11. Priority/conflict. These terms and conditions, together with the Opt-In Letter and the Media Plan to which they relate, shall form the Agreement between the Media Supplier and the Client for the provision of Services set out in the Media Plan. In the event of a conflict between the Opt-In Letter and these terms and conditions, the Opt-In Letter will take precedence and apply to the extent of the conflict or inconsistency. In relation to its subject matter, such Agreement will prevail over any other agreements, contracts or terms, any correspondence, whether attached to any purchase order or instruction or elsewhere or implied by law, trade custom, practice or course of dealing entered into between the Client and the Media Supplier or the Media Supplier’s Affiliates
12. No Audit. Notwithstanding anything in the Media Services Agreement, nothing in this Agreement shall create or confer any right of audit in favour of the Client over the Media Supplier.
13. Entire Agreement. This Agreement constitutes the entire agreement between the parties relating to the subject matter of this Agreement. This Agreement supersedes and extinguishes all previous agreements between the parties relating to such matters and any representations and warranties previously given or made other than those contained in this Agreement.
14. Governing Law.
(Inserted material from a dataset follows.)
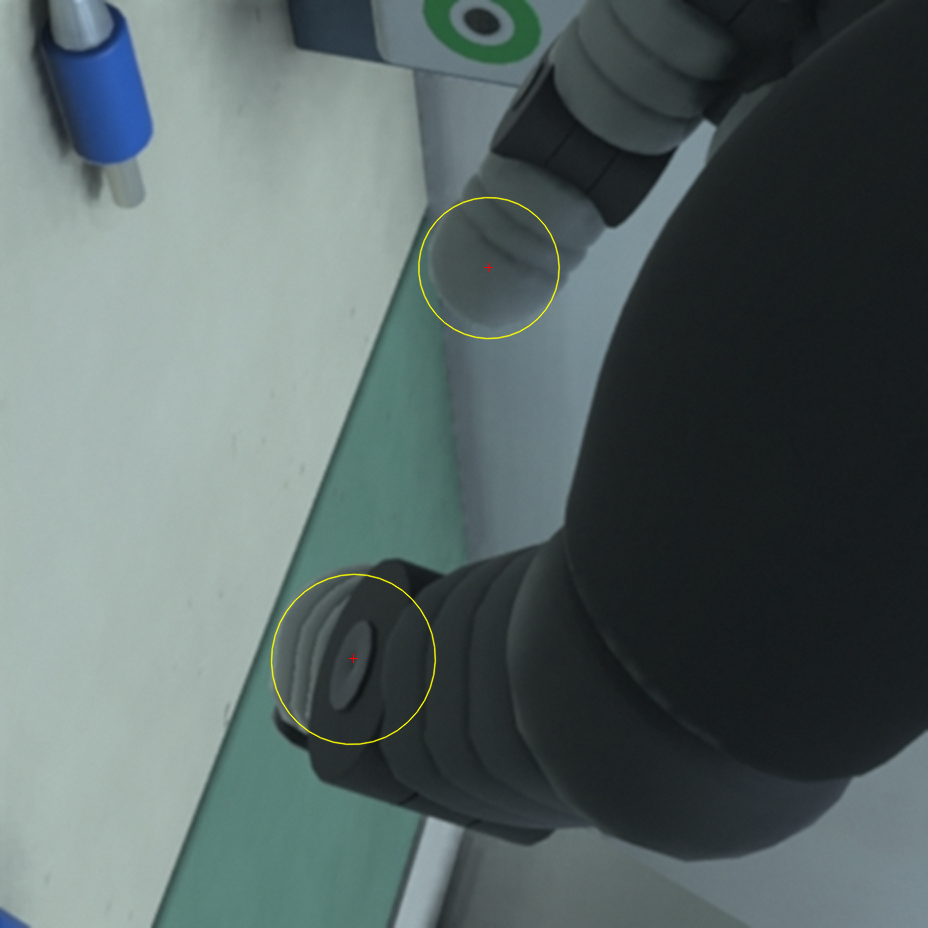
The Agreement is governed by and construed in accordance with laws of England and Wales. Both parties also submit to the jurisdiction of the English courts as regards any claim or matter arising.
15. Third Party Rights. Unless this Agreement expressly states otherwise, any and all rights conferred on third parties under the Contracts (Rights of Third Parties) Act 1999 are hereby excluded to the fullest extent permitted by law.